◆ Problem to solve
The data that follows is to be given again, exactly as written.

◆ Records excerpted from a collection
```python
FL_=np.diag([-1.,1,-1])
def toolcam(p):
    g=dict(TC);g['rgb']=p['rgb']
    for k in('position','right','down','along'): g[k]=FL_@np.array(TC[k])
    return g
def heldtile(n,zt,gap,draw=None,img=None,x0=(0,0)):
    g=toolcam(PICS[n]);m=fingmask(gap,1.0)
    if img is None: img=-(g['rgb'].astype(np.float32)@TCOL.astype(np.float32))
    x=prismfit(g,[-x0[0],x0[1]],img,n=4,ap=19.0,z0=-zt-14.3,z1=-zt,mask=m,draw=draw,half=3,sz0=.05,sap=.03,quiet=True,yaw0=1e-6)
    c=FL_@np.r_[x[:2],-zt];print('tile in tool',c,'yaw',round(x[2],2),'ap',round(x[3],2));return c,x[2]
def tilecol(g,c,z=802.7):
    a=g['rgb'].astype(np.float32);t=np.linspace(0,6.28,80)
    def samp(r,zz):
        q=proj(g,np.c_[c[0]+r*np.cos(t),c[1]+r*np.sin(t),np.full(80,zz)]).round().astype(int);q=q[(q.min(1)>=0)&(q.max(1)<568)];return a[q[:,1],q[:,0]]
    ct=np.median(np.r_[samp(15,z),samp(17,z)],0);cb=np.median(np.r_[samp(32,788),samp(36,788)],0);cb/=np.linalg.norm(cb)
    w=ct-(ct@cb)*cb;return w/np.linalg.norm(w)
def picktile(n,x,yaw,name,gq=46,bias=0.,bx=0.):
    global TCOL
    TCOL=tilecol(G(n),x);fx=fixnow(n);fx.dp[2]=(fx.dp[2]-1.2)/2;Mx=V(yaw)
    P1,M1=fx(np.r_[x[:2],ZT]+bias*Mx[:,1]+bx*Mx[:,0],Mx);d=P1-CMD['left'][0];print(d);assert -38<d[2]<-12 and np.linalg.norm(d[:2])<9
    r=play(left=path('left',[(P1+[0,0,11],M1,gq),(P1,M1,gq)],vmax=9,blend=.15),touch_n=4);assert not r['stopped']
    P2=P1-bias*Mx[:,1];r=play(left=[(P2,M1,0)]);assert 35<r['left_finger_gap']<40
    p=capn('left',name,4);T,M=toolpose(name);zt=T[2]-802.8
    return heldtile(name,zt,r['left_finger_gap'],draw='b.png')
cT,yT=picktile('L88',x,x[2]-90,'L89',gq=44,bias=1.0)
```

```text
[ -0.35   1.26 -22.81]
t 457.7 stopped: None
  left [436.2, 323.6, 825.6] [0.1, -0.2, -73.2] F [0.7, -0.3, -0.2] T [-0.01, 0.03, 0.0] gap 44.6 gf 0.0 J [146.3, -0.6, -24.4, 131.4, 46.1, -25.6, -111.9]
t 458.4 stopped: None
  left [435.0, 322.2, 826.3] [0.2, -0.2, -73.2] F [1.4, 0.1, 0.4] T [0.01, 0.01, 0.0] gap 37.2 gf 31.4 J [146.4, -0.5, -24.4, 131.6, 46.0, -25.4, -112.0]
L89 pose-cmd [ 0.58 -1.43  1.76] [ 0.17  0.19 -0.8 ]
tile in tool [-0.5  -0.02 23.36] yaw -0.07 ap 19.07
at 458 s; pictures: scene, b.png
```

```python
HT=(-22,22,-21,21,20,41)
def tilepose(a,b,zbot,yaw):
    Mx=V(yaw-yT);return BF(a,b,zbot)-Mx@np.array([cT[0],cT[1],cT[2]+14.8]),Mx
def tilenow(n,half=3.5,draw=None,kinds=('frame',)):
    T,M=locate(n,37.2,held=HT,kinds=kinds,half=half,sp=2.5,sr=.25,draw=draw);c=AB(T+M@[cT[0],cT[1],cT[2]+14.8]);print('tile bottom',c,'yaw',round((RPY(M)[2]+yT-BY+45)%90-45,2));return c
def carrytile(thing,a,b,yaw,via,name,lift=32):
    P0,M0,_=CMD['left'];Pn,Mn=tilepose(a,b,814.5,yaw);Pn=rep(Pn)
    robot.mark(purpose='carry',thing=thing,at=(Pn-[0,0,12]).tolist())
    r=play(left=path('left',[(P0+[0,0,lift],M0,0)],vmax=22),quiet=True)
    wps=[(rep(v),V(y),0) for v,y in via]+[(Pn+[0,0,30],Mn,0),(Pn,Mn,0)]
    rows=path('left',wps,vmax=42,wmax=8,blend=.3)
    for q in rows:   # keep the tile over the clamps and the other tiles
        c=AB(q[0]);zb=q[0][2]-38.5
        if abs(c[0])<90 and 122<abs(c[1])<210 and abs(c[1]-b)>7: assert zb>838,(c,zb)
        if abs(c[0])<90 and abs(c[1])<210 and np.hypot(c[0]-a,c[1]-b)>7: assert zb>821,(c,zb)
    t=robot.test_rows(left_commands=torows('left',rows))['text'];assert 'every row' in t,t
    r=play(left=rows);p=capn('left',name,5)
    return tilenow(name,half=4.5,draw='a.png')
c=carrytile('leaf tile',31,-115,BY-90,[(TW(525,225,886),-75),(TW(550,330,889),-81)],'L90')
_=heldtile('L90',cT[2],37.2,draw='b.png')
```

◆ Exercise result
```python
FL_=np.diag([-1.,1,-1])
def toolcam(p):
    g=dict(TC);g['rgb']=p['rgb']
    for k in('position','right','down','along'): g[k]=FL_@np.array(TC[k])
    return g
def heldtile(n,zt,gap,draw=None,img=None,x0=(0,0)):
    g=toolcam(PICS[n]);m=fingmask(gap,1.0)
    if img is None: img=-(g['rgb'].astype(np.float32)@TCOL.astype(np.float32))
    x=prismfit(g,[-x0[0],x0[1]],img,n=4,ap=19.0,z0=-zt-14.3,z1=-zt,mask=m,draw=draw,half=3,sz0=.05,sap=.03,quiet=True,yaw0=1e-6)
    c=FL_@np.r_[x[:2],-zt];print('tile in tool',c,'yaw',round(x[2],2),'ap',round(x[3],2));return c,x[2]
def tilecol(g,c,z=802.7):
    a=g['rgb'].astype(np.float32);t=np.linspace(0,6.28,80)
    def samp(r,zz):
        q=proj(g,np.c_[c[0]+r*np.cos(t),c[1]+r*np.sin(t),np.full(80,zz)]).round().astype(int);q=q[(q.min(1)>=0)&(q.max(1)<568)];return a[q[:,1],q[:,0]]
    ct=np.median(np.r_[samp(15,z),samp(17,z)],0);cb=np.median(np.r_[samp(32,788),samp(36,788)],0);cb/=np.linalg.norm(cb)
    w=ct-(ct@cb)*cb;return w/np.linalg.norm(w)
def picktile(n,x,yaw,name,gq=46,bias=0.,bx=0.):
    global TCOL
    TCOL=tilecol(G(n),x);fx=fixnow(n);fx.dp[2]=(fx.dp[2]-1.2)/2;Mx=V(yaw)
    P1,M1=fx(np.r_[x[:2],ZT]+bias*Mx[:,1]+bx*Mx[:,0],Mx);d=P1-CMD['left'][0];print(d);assert -38<d[2]<-12 and np.linalg.norm(d[:2])<9
    r=play(left=path('left',[(P1+[0,0,11],M1,gq),(P1,M1,gq)],vmax=9,blend=.15),touch_n=4);assert not r['stopped']
    P2=P1-bias*Mx[:,1];r=play(left=[(P2,M1,0)]);assert 35<r['left_finger_gap']<40
    p=capn('left',name,4);T,M=toolpose(name);zt=T[2]-802.8
    return heldtile(name,zt,r['left_finger_gap'],draw='b.png')
cT,yT=picktile('L88',x,x[2]-90,'L89',gq=44,bias=1.0)
```

```text
[ -0.35   1.26 -22.81]
t 457.7 stopped: None
  left [436.2, 323.6, 825.6] [0.1, -0.2, -73.2] F [0.7, -0.3, -0.2] T [-0.01, 0.03, 0.0] gap 44.6 gf 0.0 J [146.3, -0.6, -24.4, 131.4, 46.1, -25.6, -111.9]
t 458.4 stopped: None
  left [435.0, 322.2, 826.3] [0.2, -0.2, -73.2] F [1.4, 0.1, 0.4] T [0.01, 0.01, 0.0] gap 37.2 gf 31.4 J [146.4, -0.5, -24.4, 131.6, 46.0, -25.4, -112.0]
L89 pose-cmd [ 0.58 -1.43  1.76] [ 0.17  0.19 -0.8 ]
tile in tool [-0.5  -0.02 23.36] yaw -0.07 ap 19.07
at 458 s; pictures: scene, b.png
```

```python
HT=(-22,22,-21,21,20,41)
def tilepose(a,b,zbot,yaw):
    Mx=V(yaw-yT);return BF(a,b,zbot)-Mx@np.array([cT[0],cT[1],cT[2]+14.8]),Mx
def tilenow(n,half=3.5,draw=None,kinds=('frame',)):
    T,M=locate(n,37.2,held=HT,kinds=kinds,half=half,sp=2.5,sr=.25,draw=draw);c=AB(T+M@[cT[0],cT[1],cT[2]+14.8]);print('tile bottom',c,'yaw',round((RPY(M)[2]+yT-BY+45)%90-45,2));return c
def carrytile(thing,a,b,yaw,via,name,lift=32):
    P0,M0,_=CMD['left'];Pn,Mn=tilepose(a,b,814.5,yaw);Pn=rep(Pn)
    robot.mark(purpose='carry',thing=thing,at=(Pn-[0,0,12]).tolist())
    r=play(left=path('left',[(P0+[0,0,lift],M0,0)],vmax=22),quiet=True)
    wps=[(rep(v),V(y),0) for v,y in via]+[(Pn+[0,0,30],Mn,0),(Pn,Mn,0)]
    rows=path('left',wps,vmax=42,wmax=8,blend=.3)
    for q in rows:   # keep the tile over the clamps and the other tiles
        c=AB(q[0]);zb=q[0][2]-38.5
        if abs(c[0])<90 and 122<abs(c[1])<210 and abs(c[1]-b)>7: assert zb>838,(c,zb)
        if abs(c[0])<90 and abs(c[1])<210 and np.hypot(c[0]-a,c[1]-b)>7: assert zb>821,(c,zb)
    t=robot.test_rows(left_commands=torows('left',rows))['text'];assert 'every row' in t,t
    r=play(left=rows);p=capn('left',name,5)
    return tilenow(name,half=4.5,draw='a.png')
c=carrytile('leaf tile',31,-115,BY-90,[(TW(525,225,886),-75),(TW(550,330,889),-81)],'L90')
_=heldtile('L90',cT[2],37.2,draw='b.png')
```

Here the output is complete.